Арафео кивнул, молча сочувствуя лорду.
— Я понимаю, Арафео, что должен оставаться для людей героем. Они смотрят на золотую маску Сангвиния, страдая и умирая во имя Терры, думая, что примарх с ними. Такова моя роль в этой жизни — притворяться тем, кем я не являюсь. Я позволяю легенде выходить за рамки всякого правдоподобия, а смертным думать, думать, будто я непогрешим и безмерно силен. Я с готовностью принимаю это как свое служение человечеству. Но, хотя я могучий и мудрый Адептус Астартес, я все равно лишь человек. Под моими доспехами бьется человеческое сердце — рядом с тем, которое подарил мне Император. Ни один человек не живет сам по себе — всем нужна компания и общение. Вот почему я делюсь с тобою мыслями. Прости меня за такое безрассудство, но невозможно скрывать свои проблемы ото всех. Они меня попросту раздавят.
— Понимаю, — мягко ответил шталмейстер. — Жаль, что я растревожил ваши страхи, пока вы отдыхаете, но знайте — вы не одиноки.
— Я никогда не отдыхаю, — с горечью ответил Данте. — И вечно одинок.
Подавленный, Арафео удалился. Данте едва заметил это. Он вернулся к чтению. Став исповедником для страхов магистра, шталмейстер их не уменьшил. Данте устыдился этого. Не следует обременять смертного такими знаниями. Обозначив зло, он дал ему силу. Буквы свитка, казалось, плыли перед глазами, и он склонил голову. В этот миг глубоко в недрах книгохранилища раздался крик. Данте вскочил.

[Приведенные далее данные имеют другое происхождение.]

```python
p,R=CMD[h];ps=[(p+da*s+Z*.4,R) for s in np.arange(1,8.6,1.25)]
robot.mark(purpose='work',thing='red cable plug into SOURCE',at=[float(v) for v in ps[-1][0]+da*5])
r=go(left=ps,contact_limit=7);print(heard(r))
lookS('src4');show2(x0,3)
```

— Арафео? Арафео, с тобою все в порядке?
В ответ раздался лишь тихий стон. Данте прошагал мимо стопок книг и ящиков со свитками, высоких стеллажей. Горячий и живой запах крови коснулся его ноздрей прежде, чем удалось отыскать Арафео.
Слуга стоял на коленях, держась за запястье. В библиариуме стояла такая тишина, что Данте легко уловил слабое, неустойчивое биение сердца шталмейстера. Кровь капала на ковер.
Лорд-командор поспешно приблизился. Арафео улыбнулся. Запах захлестнул Данте, вызывая жажду. Магистр схватил руки слуги и приподнял их. Кровь из длинных вертикальных порезов на запястьях потекла по рукам до локтей.
— Арафео! Арафео! — воскликнул Данте. — Что же ты наделал?
Улыбка медленно, словно пролитая кровь, проступила на лице шталмейстера.
— Пришло время оставить вас, господин.
— Не сейчас! Держись, друг мой. Очень жаль, не следовало посвящать тебя в мои печали. Это неправильно. Я не хотел напугать тебя. Нужно вызвать Корбулона, он тебе поможет.
Данте потянулся к бусине вокса на воротнике, но Арафео схватил его ладонь слабой рукой. Немощные пальцы вцепились в толстое запястье Данте. Магистр с ужасом ощутил, как кровь течет по его коже.